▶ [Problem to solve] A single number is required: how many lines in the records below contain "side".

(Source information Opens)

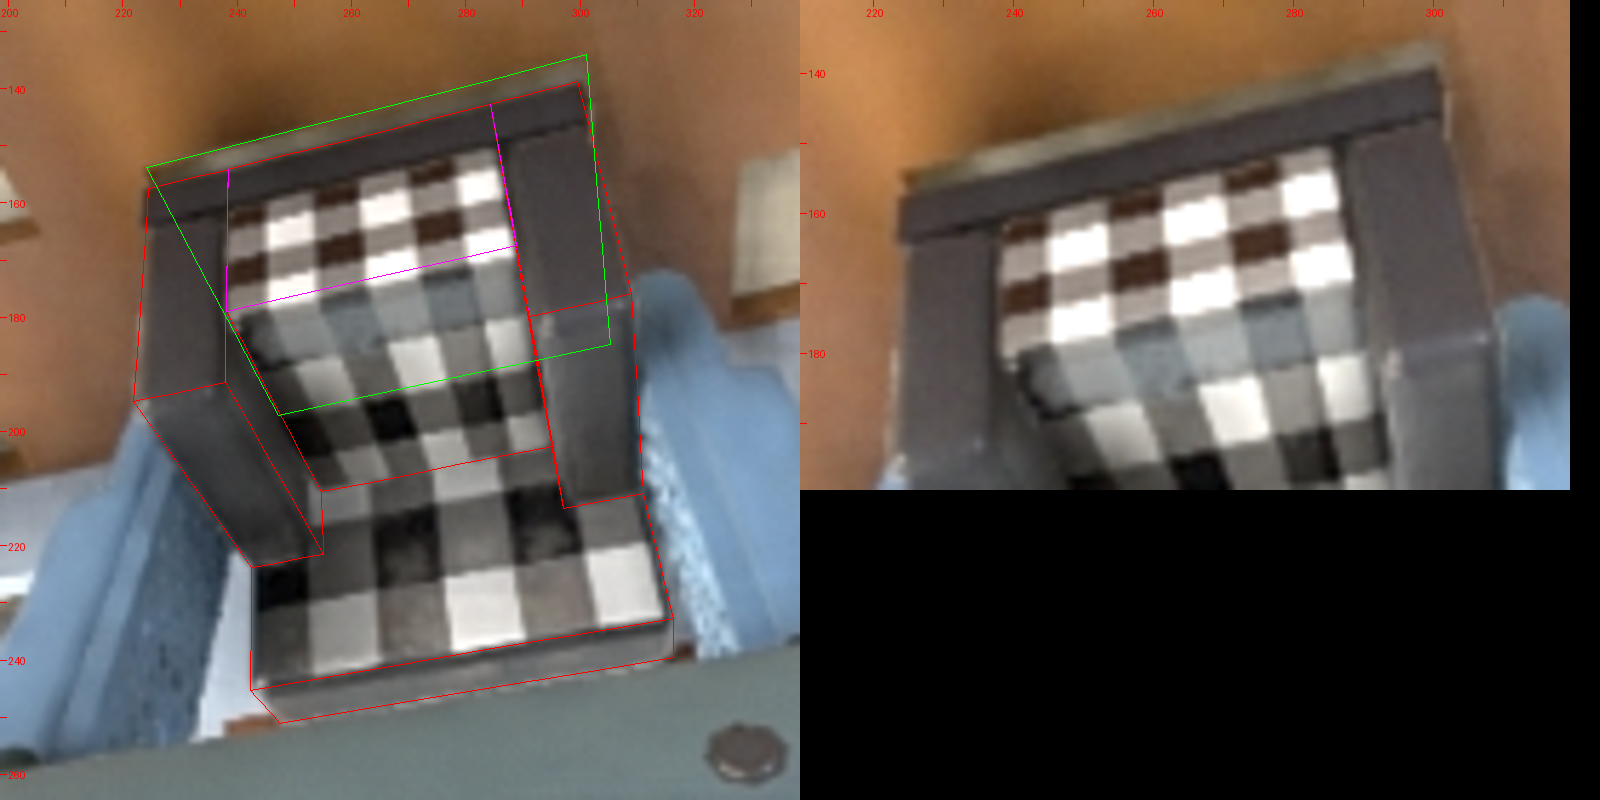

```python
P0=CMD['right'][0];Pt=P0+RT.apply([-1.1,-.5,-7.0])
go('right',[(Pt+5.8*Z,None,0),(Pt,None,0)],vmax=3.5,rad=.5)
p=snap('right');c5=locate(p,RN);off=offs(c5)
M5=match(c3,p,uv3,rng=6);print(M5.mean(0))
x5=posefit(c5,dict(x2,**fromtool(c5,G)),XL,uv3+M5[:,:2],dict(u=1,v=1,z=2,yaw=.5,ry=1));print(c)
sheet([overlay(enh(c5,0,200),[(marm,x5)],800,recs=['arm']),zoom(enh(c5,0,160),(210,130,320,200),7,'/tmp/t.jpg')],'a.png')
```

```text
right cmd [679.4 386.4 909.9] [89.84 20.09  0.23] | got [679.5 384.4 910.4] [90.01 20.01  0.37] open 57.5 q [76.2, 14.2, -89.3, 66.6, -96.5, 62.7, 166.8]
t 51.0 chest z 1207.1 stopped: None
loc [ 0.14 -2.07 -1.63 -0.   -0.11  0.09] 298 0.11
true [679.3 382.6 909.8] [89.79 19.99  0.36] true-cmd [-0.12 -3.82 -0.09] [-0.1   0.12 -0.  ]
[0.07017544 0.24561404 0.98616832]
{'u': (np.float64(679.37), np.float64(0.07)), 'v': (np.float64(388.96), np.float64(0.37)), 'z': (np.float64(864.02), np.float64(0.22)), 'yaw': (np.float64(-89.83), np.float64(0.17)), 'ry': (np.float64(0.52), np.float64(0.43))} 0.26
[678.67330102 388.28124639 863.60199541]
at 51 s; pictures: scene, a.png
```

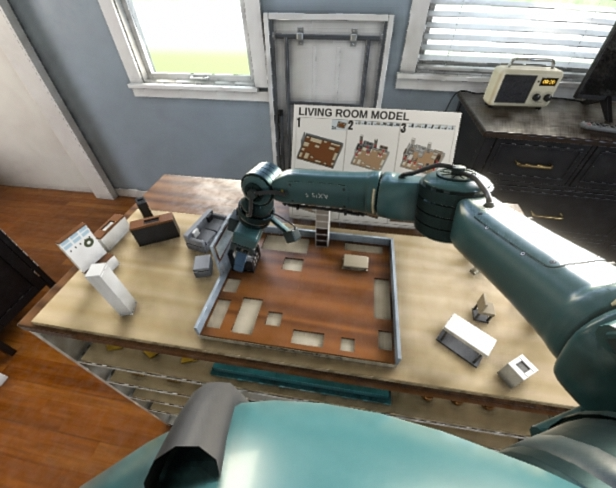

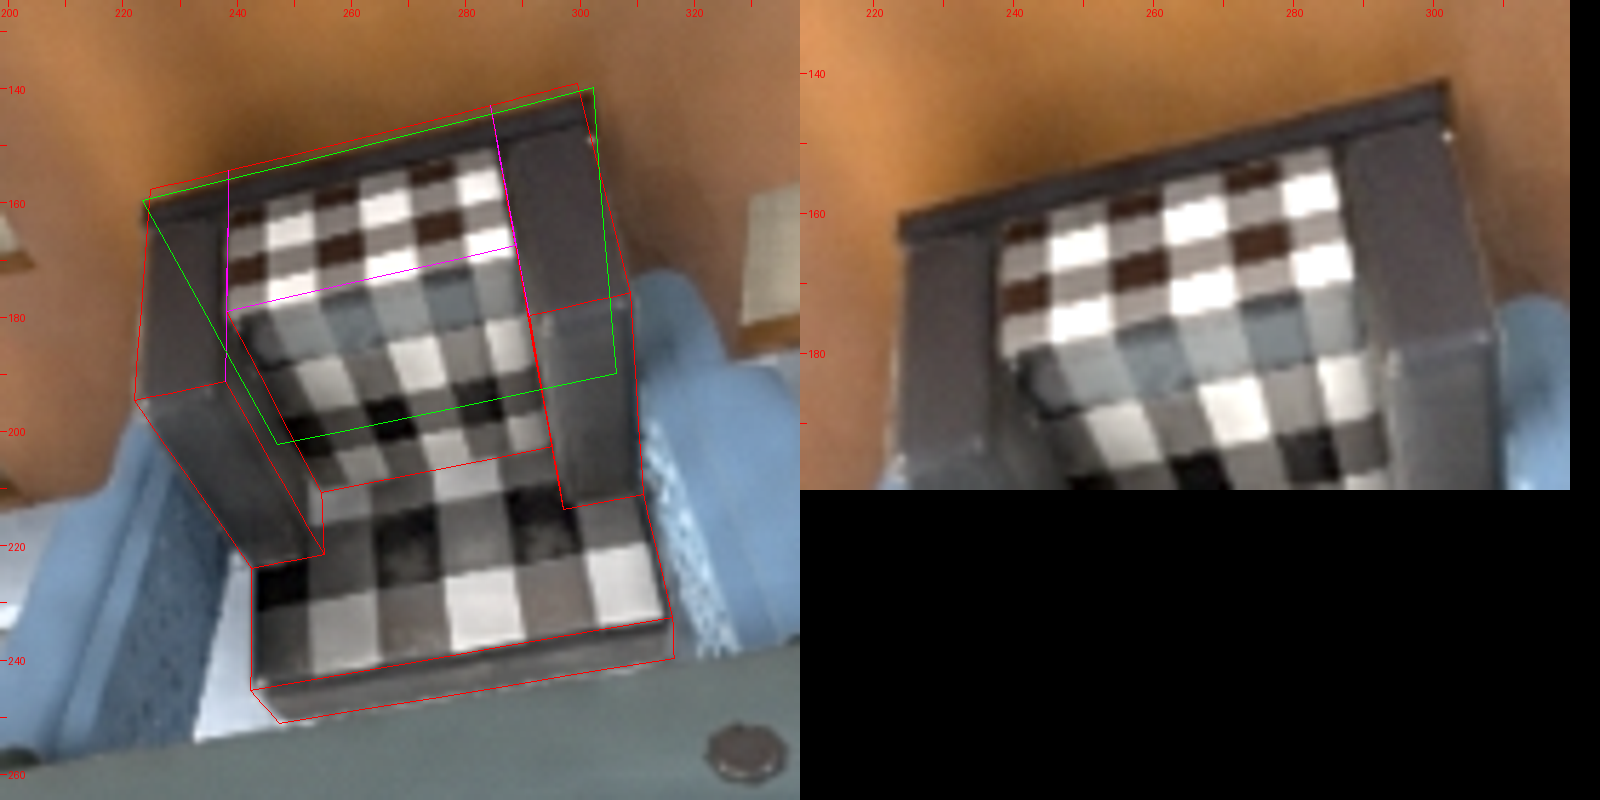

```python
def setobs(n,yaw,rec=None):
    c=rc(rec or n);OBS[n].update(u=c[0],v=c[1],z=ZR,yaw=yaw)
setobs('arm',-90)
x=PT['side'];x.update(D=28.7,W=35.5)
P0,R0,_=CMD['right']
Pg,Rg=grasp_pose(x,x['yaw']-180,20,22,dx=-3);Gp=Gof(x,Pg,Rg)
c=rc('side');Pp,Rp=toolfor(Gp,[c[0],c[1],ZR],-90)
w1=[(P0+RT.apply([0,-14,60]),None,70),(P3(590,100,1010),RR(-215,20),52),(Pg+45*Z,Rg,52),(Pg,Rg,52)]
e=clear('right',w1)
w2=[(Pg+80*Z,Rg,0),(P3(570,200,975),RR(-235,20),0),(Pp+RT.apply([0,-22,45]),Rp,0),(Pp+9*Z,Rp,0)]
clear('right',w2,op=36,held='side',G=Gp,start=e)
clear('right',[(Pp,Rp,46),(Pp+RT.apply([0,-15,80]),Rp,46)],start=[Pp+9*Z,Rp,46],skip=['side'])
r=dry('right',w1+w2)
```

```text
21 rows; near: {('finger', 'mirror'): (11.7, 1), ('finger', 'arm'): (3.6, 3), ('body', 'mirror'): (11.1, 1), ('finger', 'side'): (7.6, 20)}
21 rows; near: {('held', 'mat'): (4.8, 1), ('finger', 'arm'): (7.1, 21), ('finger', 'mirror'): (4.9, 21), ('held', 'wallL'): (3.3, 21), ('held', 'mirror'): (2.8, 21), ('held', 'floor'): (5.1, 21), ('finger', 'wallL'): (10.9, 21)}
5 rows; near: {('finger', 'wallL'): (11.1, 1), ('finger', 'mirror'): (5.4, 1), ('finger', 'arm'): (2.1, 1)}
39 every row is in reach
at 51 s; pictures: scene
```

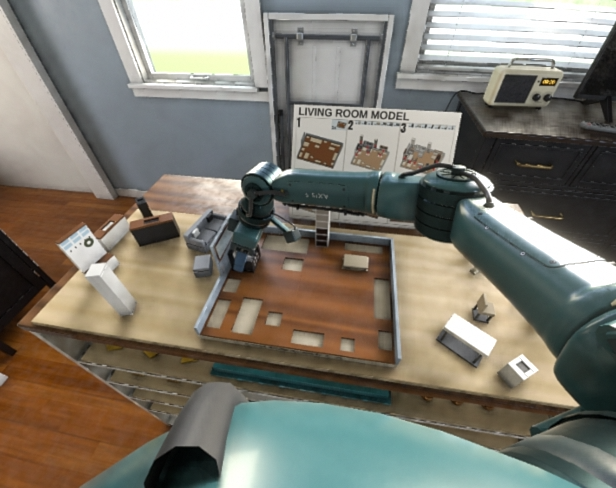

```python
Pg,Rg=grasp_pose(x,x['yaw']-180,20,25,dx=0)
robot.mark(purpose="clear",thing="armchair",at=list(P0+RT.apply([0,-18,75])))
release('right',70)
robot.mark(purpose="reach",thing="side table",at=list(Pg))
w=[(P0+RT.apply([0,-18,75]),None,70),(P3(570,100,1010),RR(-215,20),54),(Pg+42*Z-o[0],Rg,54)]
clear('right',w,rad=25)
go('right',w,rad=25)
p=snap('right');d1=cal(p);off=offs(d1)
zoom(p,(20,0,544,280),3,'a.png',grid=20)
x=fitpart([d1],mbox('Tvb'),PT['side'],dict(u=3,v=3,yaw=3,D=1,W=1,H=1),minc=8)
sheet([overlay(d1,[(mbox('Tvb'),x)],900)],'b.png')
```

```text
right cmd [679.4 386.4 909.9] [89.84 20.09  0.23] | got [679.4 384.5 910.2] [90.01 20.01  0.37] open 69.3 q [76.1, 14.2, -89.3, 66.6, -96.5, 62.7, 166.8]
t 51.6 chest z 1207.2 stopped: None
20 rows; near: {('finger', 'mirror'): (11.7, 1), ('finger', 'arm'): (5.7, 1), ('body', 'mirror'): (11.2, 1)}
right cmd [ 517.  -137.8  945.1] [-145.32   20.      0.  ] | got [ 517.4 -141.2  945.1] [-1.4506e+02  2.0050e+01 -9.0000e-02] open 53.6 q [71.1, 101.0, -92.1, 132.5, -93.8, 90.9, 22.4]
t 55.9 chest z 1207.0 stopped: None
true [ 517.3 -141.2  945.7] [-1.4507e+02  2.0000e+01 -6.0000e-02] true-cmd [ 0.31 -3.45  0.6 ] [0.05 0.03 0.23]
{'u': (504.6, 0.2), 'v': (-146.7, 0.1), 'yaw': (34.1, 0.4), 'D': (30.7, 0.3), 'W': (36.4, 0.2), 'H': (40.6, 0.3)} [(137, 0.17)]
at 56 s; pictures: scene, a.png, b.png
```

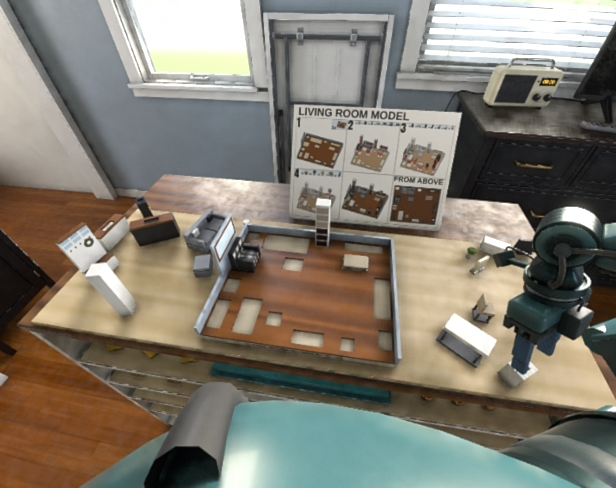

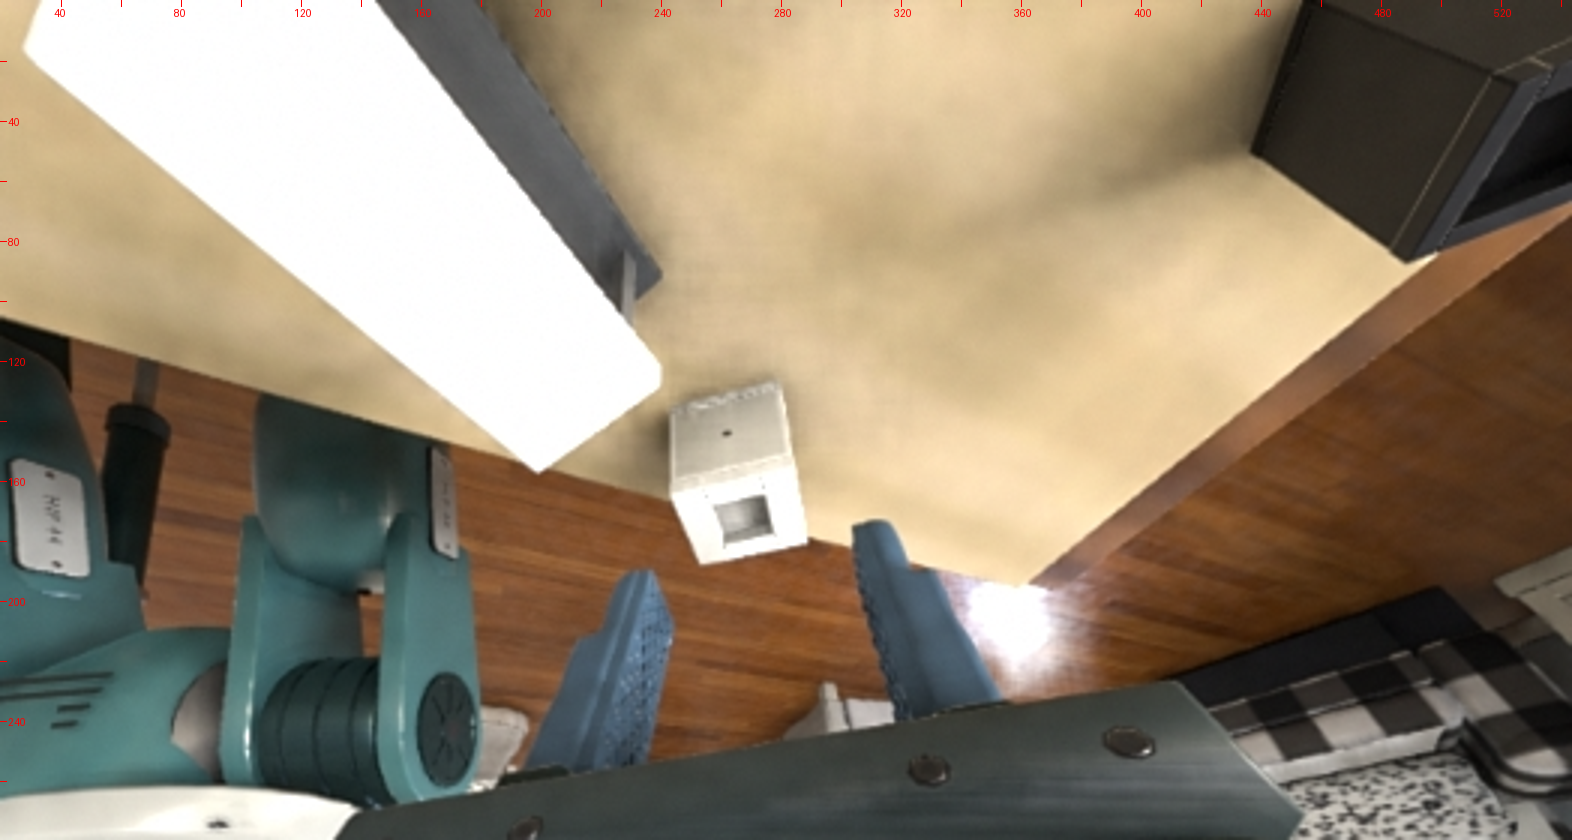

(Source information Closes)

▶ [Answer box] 7